Le dermatologue du patient a noté que les traitements avaient été infructueux jusqu’à présent et que les options thérapeutiques avaient été épuisées. Le dermatologue ne connaissait pas les traitements alternatifs et a insisté auprès du patient sur le fait qu’en dehors du cas de son père, il n’y avait aucune preuve de l’efficacité du traitement par 5-FU. Le patient était conscient que le 5-FU systémique n’était pas la norme de soins pour la PPK ; cependant, il était prêt à accepter tous les risques associés au traitement.
Avant de commencer le traitement, le patient pesait 81 kg et ne prenait aucun médicament, y compris des crèmes topiques et des produits en vente libre. Ses antécédents médicaux étaient significatifs pour des problèmes de dos et une herniorrhaphie. Il fumait trois quarts de paquet de cigarettes par jour. Sa mère est morte d’une maladie cardiaque. Ses frères et sœurs étaient vivants et en bonne santé.

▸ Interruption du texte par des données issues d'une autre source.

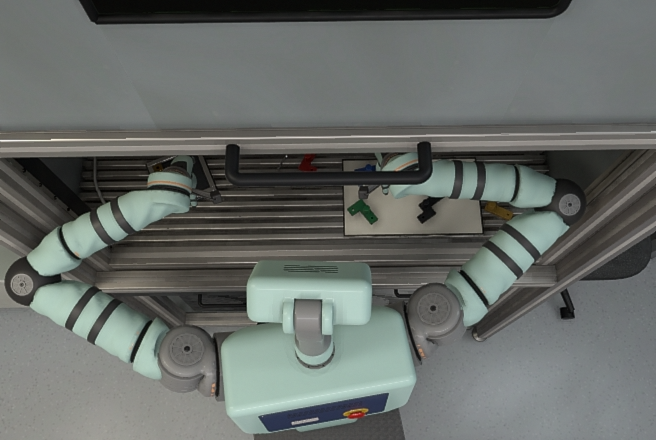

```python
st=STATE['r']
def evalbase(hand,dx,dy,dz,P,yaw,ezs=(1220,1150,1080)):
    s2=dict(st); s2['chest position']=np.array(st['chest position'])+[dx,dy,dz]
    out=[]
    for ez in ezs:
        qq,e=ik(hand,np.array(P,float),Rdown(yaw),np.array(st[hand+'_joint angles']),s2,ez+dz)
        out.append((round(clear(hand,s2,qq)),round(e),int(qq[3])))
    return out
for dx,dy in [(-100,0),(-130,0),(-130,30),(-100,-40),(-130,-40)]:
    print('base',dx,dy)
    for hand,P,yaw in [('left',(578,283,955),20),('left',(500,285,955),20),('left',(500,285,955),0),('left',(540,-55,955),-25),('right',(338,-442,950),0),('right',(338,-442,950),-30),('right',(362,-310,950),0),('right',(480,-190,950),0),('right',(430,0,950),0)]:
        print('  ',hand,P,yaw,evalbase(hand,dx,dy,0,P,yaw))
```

Les résultats de laboratoire du patient étaient acceptables pour commencer le traitement. Une ligne de cathéter central inséré par voie périphérique a été placée. Des photos ont été prises des lésions avant le traitement pour documenter une éventuelle réponse. Un traitement unique de 5-FU CI a été institué : 1000 mg/m2 par jour pendant 5 jours via une pompe à perfusion connectée à sa ligne de cathéter. On a demandé au patient de se gargariser quotidiennement avec une solution de peroxyde d’hydrogène à 0,5 %.

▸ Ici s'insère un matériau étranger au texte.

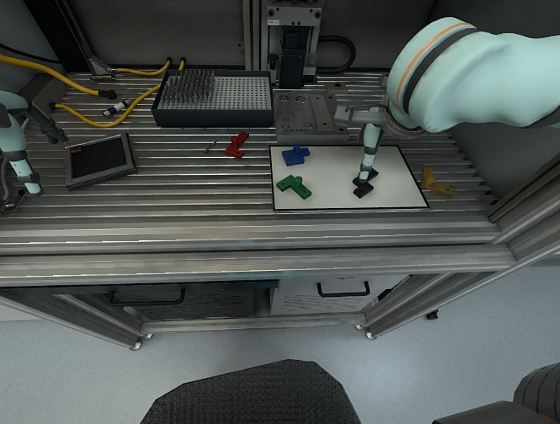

Le patient a toléré le premier cours de 5-FU sans incidence. Hormis une fatigue mineure et une légère mucosite, il n’a pas ressenti d’effets secondaires particuliers, bien qu’il ait remarqué que ses pieds étaient plus douloureux que d’habitude. L’examen physique a révélé un léger érythème sur ses mains, et certaines des lésions qui avaient auparavant la couleur de la peau étaient maintenant violacées et érythémateuses.